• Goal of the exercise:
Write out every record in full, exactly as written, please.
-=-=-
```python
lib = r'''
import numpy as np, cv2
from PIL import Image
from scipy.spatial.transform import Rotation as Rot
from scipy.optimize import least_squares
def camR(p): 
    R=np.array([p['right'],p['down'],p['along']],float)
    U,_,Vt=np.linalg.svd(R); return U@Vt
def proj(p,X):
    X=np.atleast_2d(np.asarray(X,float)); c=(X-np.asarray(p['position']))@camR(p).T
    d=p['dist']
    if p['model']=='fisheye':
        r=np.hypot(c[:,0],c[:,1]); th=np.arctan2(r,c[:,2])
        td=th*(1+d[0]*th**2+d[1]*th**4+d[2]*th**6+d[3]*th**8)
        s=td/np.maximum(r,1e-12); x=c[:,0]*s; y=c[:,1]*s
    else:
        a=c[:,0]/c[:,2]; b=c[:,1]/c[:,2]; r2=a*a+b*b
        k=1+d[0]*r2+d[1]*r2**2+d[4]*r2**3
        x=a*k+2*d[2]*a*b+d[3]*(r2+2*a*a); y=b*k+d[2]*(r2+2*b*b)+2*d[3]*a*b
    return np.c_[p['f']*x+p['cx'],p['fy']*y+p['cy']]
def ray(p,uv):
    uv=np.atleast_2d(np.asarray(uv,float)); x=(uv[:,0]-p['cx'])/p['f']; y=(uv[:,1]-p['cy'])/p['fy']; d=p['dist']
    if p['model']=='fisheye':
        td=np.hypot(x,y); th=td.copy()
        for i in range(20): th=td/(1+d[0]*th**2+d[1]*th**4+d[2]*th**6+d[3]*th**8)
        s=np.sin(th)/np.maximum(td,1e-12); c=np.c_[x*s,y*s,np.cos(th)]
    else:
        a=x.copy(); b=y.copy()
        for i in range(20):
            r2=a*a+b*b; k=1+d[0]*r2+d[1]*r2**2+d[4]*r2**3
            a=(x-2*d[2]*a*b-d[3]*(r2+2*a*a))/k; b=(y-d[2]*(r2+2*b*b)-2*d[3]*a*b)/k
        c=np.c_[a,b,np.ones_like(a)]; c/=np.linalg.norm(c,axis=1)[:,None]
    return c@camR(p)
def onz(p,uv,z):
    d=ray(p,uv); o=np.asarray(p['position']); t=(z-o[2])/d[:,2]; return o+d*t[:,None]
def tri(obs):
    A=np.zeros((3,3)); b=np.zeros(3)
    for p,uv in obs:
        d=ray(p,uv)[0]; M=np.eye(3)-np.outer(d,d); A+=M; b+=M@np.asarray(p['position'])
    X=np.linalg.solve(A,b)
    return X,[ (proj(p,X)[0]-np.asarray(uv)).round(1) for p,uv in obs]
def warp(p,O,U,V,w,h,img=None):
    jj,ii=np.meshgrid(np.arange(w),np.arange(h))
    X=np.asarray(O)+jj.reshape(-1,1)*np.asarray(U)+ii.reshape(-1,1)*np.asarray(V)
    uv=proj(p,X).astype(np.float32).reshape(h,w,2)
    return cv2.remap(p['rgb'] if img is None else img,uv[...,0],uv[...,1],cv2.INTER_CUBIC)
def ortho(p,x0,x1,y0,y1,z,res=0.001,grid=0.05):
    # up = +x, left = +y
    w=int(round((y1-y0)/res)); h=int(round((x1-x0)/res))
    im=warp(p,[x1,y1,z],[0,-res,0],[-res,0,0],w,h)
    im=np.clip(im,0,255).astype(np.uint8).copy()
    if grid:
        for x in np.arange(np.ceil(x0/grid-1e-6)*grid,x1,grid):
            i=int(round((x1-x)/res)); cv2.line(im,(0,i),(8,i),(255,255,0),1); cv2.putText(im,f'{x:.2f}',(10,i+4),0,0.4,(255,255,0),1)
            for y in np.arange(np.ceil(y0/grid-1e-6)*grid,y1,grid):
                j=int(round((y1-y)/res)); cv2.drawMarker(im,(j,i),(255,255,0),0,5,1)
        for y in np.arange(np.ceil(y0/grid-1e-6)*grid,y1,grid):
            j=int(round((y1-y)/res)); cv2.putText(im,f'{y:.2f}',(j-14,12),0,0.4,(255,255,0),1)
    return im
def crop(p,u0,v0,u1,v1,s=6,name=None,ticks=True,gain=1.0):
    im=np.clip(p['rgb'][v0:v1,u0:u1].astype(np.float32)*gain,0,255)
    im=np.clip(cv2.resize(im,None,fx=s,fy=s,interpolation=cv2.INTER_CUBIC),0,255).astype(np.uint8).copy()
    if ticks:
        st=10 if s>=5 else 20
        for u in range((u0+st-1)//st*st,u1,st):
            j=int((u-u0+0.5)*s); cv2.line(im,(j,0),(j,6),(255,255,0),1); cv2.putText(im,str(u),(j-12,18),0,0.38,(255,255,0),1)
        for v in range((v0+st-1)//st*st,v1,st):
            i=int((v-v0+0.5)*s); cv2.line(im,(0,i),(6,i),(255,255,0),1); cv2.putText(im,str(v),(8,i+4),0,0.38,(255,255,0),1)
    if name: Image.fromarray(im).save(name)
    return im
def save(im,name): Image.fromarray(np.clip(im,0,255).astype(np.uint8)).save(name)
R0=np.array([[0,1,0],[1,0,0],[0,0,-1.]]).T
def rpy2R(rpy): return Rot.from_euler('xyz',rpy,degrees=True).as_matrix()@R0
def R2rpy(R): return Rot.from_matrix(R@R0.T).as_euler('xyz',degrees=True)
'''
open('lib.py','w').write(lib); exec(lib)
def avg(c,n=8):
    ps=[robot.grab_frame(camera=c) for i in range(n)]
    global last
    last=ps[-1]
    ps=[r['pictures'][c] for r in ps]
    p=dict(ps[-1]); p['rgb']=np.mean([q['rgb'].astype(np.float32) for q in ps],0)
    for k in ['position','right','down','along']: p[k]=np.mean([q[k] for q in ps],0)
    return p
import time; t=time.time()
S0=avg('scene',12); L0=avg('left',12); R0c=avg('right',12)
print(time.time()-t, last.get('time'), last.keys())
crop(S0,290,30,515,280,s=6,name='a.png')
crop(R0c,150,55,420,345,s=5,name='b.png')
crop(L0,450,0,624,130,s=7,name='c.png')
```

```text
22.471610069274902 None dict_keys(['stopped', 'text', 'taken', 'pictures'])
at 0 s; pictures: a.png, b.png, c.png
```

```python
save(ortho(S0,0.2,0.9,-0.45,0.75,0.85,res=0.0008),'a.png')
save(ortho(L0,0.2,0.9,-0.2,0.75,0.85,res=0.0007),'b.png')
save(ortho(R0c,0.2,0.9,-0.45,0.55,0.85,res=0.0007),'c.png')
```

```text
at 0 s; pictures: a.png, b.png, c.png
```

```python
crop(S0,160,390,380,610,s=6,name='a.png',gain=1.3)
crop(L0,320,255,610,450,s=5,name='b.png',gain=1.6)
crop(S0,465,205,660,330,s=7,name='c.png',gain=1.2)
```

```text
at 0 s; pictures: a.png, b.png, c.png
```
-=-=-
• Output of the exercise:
```python
lib = r'''
import numpy as np, cv2
from PIL import Image
from scipy.spatial.transform import Rotation as Rot
from scipy.optimize import least_squares
def camR(p): 
    R=np.array([p['right'],p['down'],p['along']],float)
    U,_,Vt=np.linalg.svd(R); return U@Vt
def proj(p,X):
    X=np.atleast_2d(np.asarray(X,float)); c=(X-np.asarray(p['position']))@camR(p).T
    d=p['dist']
    if p['model']=='fisheye':
        r=np.hypot(c[:,0],c[:,1]); th=np.arctan2(r,c[:,2])
        td=th*(1+d[0]*th**2+d[1]*th**4+d[2]*th**6+d[3]*th**8)
        s=td/np.maximum(r,1e-12); x=c[:,0]*s; y=c[:,1]*s
    else:
        a=c[:,0]/c[:,2]; b=c[:,1]/c[:,2]; r2=a*a+b*b
        k=1+d[0]*r2+d[1]*r2**2+d[4]*r2**3
        x=a*k+2*d[2]*a*b+d[3]*(r2+2*a*a); y=b*k+d[2]*(r2+2*b*b)+2*d[3]*a*b
    return np.c_[p['f']*x+p['cx'],p['fy']*y+p['cy']]
def ray(p,uv):
    uv=np.atleast_2d(np.asarray(uv,float)); x=(uv[:,0]-p['cx'])/p['f']; y=(uv[:,1]-p['cy'])/p['fy']; d=p['dist']
    if p['model']=='fisheye':
        td=np.hypot(x,y); th=td.copy()
        for i in range(20): th=td/(1+d[0]*th**2+d[1]*th**4+d[2]*th**6+d[3]*th**8)
        s=np.sin(th)/np.maximum(td,1e-12); c=np.c_[x*s,y*s,np.cos(th)]
    else:
        a=x.copy(); b=y.copy()
        for i in range(20):
            r2=a*a+b*b; k=1+d[0]*r2+d[1]*r2**2+d[4]*r2**3
            a=(x-2*d[2]*a*b-d[3]*(r2+2*a*a))/k; b=(y-d[2]*(r2+2*b*b)-2*d[3]*a*b)/k
        c=np.c_[a,b,np.ones_like(a)]; c/=np.linalg.norm(c,axis=1)[:,None]
    return c@camR(p)
def onz(p,uv,z):
    d=ray(p,uv); o=np.asarray(p['position']); t=(z-o[2])/d[:,2]; return o+d*t[:,None]
def tri(obs):
    A=np.zeros((3,3)); b=np.zeros(3)
    for p,uv in obs:
        d=ray(p,uv)[0]; M=np.eye(3)-np.outer(d,d); A+=M; b+=M@np.asarray(p['position'])
    X=np.linalg.solve(A,b)
    return X,[ (proj(p,X)[0]-np.asarray(uv)).round(1) for p,uv in obs]
def warp(p,O,U,V,w,h,img=None):
    jj,ii=np.meshgrid(np.arange(w),np.arange(h))
    X=np.asarray(O)+jj.reshape(-1,1)*np.asarray(U)+ii.reshape(-1,1)*np.asarray(V)
    uv=proj(p,X).astype(np.float32).reshape(h,w,2)
    return cv2.remap(p['rgb'] if img is None else img,uv[...,0],uv[...,1],cv2.INTER_CUBIC)
def ortho(p,x0,x1,y0,y1,z,res=0.001,grid=0.05):
    # up = +x, left = +y
    w=int(round((y1-y0)/res)); h=int(round((x1-x0)/res))
    im=warp(p,[x1,y1,z],[0,-res,0],[-res,0,0],w,h)
    im=np.clip(im,0,255).astype(np.uint8).copy()
    if grid:
        for x in np.arange(np.ceil(x0/grid-1e-6)*grid,x1,grid):
            i=int(round((x1-x)/res)); cv2.line(im,(0,i),(8,i),(255,255,0),1); cv2.putText(im,f'{x:.2f}',(10,i+4),0,0.4,(255,255,0),1)
            for y in np.arange(np.ceil(y0/grid-1e-6)*grid,y1,grid):
                j=int(round((y1-y)/res)); cv2.drawMarker(im,(j,i),(255,255,0),0,5,1)
        for y in np.arange(np.ceil(y0/grid-1e-6)*grid,y1,grid):
            j=int(round((y1-y)/res)); cv2.putText(im,f'{y:.2f}',(j-14,12),0,0.4,(255,255,0),1)
    return im
def crop(p,u0,v0,u1,v1,s=6,name=None,ticks=True,gain=1.0):
    im=np.clip(p['rgb'][v0:v1,u0:u1].astype(np.float32)*gain,0,255)
    im=np.clip(cv2.resize(im,None,fx=s,fy=s,interpolation=cv2.INTER_CUBIC),0,255).astype(np.uint8).copy()
    if ticks:
        st=10 if s>=5 else 20
        for u in range((u0+st-1)//st*st,u1,st):
            j=int((u-u0+0.5)*s); cv2.line(im,(j,0),(j,6),(255,255,0),1); cv2.putText(im,str(u),(j-12,18),0,0.38,(255,255,0),1)
        for v in range((v0+st-1)//st*st,v1,st):
            i=int((v-v0+0.5)*s); cv2.line(im,(0,i),(6,i),(255,255,0),1); cv2.putText(im,str(v),(8,i+4),0,0.38,(255,255,0),1)
    if name: Image.fromarray(im).save(name)
    return im
def save(im,name): Image.fromarray(np.clip(im,0,255).astype(np.uint8)).save(name)
R0=np.array([[0,1,0],[1,0,0],[0,0,-1.]]).T
def rpy2R(rpy): return Rot.from_euler('xyz',rpy,degrees=True).as_matrix()@R0
def R2rpy(R): return Rot.from_matrix(R@R0.T).as_euler('xyz',degrees=True)
'''
open('lib.py','w').write(lib); exec(lib)
def avg(c,n=8):
    ps=[robot.grab_frame(camera=c) for i in range(n)]
    global last
    last=ps[-1]
    ps=[r['pictures'][c] for r in ps]
    p=dict(ps[-1]); p['rgb']=np.mean([q['rgb'].astype(np.float32) for q in ps],0)
    for k in ['position','right','down','along']: p[k]=np.mean([q[k] for q in ps],0)
    return p
import time; t=time.time()
S0=avg('scene',12); L0=avg('left',12); R0c=avg('right',12)
print(time.time()-t, last.get('time'), last.keys())
crop(S0,290,30,515,280,s=6,name='a.png')
crop(R0c,150,55,420,345,s=5,name='b.png')
crop(L0,450,0,624,130,s=7,name='c.png')
```

```text
22.471610069274902 None dict_keys(['stopped', 'text', 'taken', 'pictures'])
at 0 s; pictures: a.png, b.png, c.png
```

```python
save(ortho(S0,0.2,0.9,-0.45,0.75,0.85,res=0.0008),'a.png')
save(ortho(L0,0.2,0.9,-0.2,0.75,0.85,res=0.0007),'b.png')
save(ortho(R0c,0.2,0.9,-0.45,0.55,0.85,res=0.0007),'c.png')
```

```text
at 0 s; pictures: a.png, b.png, c.png
```

```python
crop(S0,160,390,380,610,s=6,name='a.png',gain=1.3)
crop(L0,320,255,610,450,s=5,name='b.png',gain=1.6)
crop(S0,465,205,660,330,s=7,name='c.png',gain=1.2)
```

```text
at 0 s; pictures: a.png, b.png, c.png
```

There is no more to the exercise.